When World War 1 broke out in 1914, most of Britain rejoiced. There was a rush to join the army and many young men did as they decided it was their patriotic duty to fight for their ‘mother country’. Many also joined the army because they thought the war would be an adventure and because war was being glorified and made into an exciting game at that time. Being a soldier gave you a higher status and a public respect. These ideas were reflected in many early war poems such as Rupert Brooke’s ‘The Soldier’ and Jessie Pope’s ‘Who’s for the Game?’

      In the poem the ‘The Soldier’ Brooke gives war a clean, sanitized and idealistic look, such as making England seem the perfect place and associating England with only good words (For example peace and friends laughter.) Brooke also makes war sound romantic as he makes it sound dashing and glorious like a cavalry charge and he then omits all the actual fighting and getting wounded, gassed, shot, maimed or injured. The poem is about being a hero and being taken to heaven.

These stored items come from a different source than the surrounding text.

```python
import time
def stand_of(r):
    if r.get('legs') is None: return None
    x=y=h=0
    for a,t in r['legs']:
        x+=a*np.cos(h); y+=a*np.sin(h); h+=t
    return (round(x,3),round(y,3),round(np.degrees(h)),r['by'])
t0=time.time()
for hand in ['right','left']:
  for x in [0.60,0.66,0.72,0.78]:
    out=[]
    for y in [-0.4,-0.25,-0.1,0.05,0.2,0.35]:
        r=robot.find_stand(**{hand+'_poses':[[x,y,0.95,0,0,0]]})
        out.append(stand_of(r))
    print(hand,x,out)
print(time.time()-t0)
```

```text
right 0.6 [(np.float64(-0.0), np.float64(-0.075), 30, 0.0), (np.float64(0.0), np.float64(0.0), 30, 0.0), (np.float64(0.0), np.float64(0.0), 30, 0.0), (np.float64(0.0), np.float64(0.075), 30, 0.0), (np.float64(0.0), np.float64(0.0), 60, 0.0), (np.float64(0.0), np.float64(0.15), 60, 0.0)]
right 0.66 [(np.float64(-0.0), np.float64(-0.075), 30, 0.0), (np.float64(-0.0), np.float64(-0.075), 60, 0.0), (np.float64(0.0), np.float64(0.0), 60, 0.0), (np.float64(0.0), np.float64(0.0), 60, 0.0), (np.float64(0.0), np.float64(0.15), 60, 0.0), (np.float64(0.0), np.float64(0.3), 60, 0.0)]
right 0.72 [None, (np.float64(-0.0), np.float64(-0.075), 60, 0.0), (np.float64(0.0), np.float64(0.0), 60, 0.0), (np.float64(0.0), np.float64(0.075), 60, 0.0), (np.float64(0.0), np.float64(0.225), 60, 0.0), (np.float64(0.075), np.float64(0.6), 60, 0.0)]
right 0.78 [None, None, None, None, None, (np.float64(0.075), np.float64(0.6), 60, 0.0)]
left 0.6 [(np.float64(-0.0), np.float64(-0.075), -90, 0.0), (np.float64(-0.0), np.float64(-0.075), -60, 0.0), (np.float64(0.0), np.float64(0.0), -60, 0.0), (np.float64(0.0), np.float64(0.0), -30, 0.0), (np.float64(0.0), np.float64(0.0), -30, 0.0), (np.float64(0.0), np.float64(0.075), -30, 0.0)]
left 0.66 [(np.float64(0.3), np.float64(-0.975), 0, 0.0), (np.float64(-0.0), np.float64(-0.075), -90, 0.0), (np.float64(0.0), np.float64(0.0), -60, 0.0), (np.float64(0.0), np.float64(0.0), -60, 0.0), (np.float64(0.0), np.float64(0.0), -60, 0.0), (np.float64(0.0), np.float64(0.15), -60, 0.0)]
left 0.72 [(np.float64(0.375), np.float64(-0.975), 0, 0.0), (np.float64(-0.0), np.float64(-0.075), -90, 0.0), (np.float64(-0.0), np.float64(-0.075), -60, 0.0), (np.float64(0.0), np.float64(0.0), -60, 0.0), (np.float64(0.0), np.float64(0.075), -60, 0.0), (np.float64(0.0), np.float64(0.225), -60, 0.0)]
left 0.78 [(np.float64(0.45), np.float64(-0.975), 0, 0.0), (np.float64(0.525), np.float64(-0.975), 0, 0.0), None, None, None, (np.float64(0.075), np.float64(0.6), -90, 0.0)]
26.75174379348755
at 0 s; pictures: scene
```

     Patriotism is reflected in the poem as Brooke makes it sound as if you are English and you die for England, you are precious: England’s ‘richer dust’ is contained in you and when you die you make the land where you have fallen part of England. There is a repetition of England and whenever England is mentioned good things are said about it. There is also the implication that God is on England’s side, this is shown in the poem as Brooke makes the reader think that our soldiers are being blessed by God. For example ‘blest by suns of home.’  Brooke also suggests that it is your patriotic duty to go and fight for the country that ‘bore, shaped and made you aware’ and gave you life. You must repay ‘her’ by fighting England’s enemies. England is also personified as a mother because war was a call to man’s protective instinct and possibly to his chivalry.                                                                                                                          As the war progressed the views about the war changed as well. More people stopped thinking that the war was glorious and exciting and they began to realise just how deadly and dangerous war was. They also realised the cost of war was damaging to the country, not just economically but also through by the huge numbers of the dead and wounded. People began to wonder whether the sacrifice of these men was worth the benefits of the war and whether there was even any point to the war. The war poems written at that time began to show this contrast. The early, naïve poems of Brooke and Pope contrast with the experienced poems of Owen. The ideas that they had on war were clearly different.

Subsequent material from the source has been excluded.